Reasons for NPs to Blog | Nurse Practitioner Blog

Hope everyone had a wonderful Nurse Practitioner Week! I came across Stephen's entry about NP blogging and had to agree wholeheartedly! I also didn't see that many NP blogs so I started one myself. It has been an interesting journey from a student to a Novice and onto a more experienced NP. I won't say expert though as I am sure that I have room for improvement. Click on the link and see what he says about his start in the blogging world.
Reasons for NPs to Blog | Nurse Practitioner Blog

2 comments:

  1. I agree. I would love to read more about NP's experiences. Maybe one percent of the blogs I read pertaining to health and disease comes from nurses. As a student myself (I start my MSN/Ed next week), I hope to blog more but the fact is I am a contrarian (not by choice but by experience). Here is an example:

    I have lost 135 pounds over the last year and a half and did it by increasing my fat intake to 50-75% of calories with no exercise (think about the peripheral and central hormonal impact for a moment). I do exercise for health reasons and body composition, not for weight loss. My health parameters have greatly improved reversing HTN, prediabetes, asthma, allergies, GERD, GI problems, arrhythmias, sleep apnea, osteoarthritis, and of other maladies. One thing I noticed this week. At 47 years, I no longer have any chronic aches or pains.

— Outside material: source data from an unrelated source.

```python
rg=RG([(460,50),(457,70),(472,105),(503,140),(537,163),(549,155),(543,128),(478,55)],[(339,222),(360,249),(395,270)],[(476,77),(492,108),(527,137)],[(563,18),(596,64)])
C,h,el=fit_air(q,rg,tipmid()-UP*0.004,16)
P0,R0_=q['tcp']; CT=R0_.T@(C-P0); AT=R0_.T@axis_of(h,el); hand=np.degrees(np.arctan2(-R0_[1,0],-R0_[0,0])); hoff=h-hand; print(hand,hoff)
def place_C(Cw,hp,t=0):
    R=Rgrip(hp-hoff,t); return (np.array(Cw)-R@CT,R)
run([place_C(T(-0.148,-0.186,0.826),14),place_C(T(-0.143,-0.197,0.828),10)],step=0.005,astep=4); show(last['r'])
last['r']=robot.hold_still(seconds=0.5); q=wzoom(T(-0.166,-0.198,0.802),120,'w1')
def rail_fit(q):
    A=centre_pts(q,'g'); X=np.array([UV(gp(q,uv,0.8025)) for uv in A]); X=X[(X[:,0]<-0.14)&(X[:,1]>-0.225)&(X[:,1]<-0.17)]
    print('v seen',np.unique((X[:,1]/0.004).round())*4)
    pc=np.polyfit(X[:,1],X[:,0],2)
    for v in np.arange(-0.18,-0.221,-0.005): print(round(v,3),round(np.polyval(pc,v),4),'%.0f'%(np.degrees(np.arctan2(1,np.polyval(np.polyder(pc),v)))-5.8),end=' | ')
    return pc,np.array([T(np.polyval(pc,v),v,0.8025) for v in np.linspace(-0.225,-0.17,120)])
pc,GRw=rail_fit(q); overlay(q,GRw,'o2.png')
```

    Most nurses will not agree with a great deal of what I write but if it makes them think, perhaps it is one more chip in the (iatrogenic) wall. I suspect we, the healthcare system, may be the number one killer in the U.S.

    We as nurses (across the spectrum of education) need to look at our current practices with a jaundiced eye. Unfortunately, we are not much more healthy than the population we serve. This needs to change. We need to provide (and model) a genuine understanding of a preventive lifestyle. This requires rethinking our understanding of everything we know and practice as appropriate treatment. Viewing a patient's condition etiologically rather than symptomatically is the primary treatment shift that needs to occur. Will this happen? With some of us it will.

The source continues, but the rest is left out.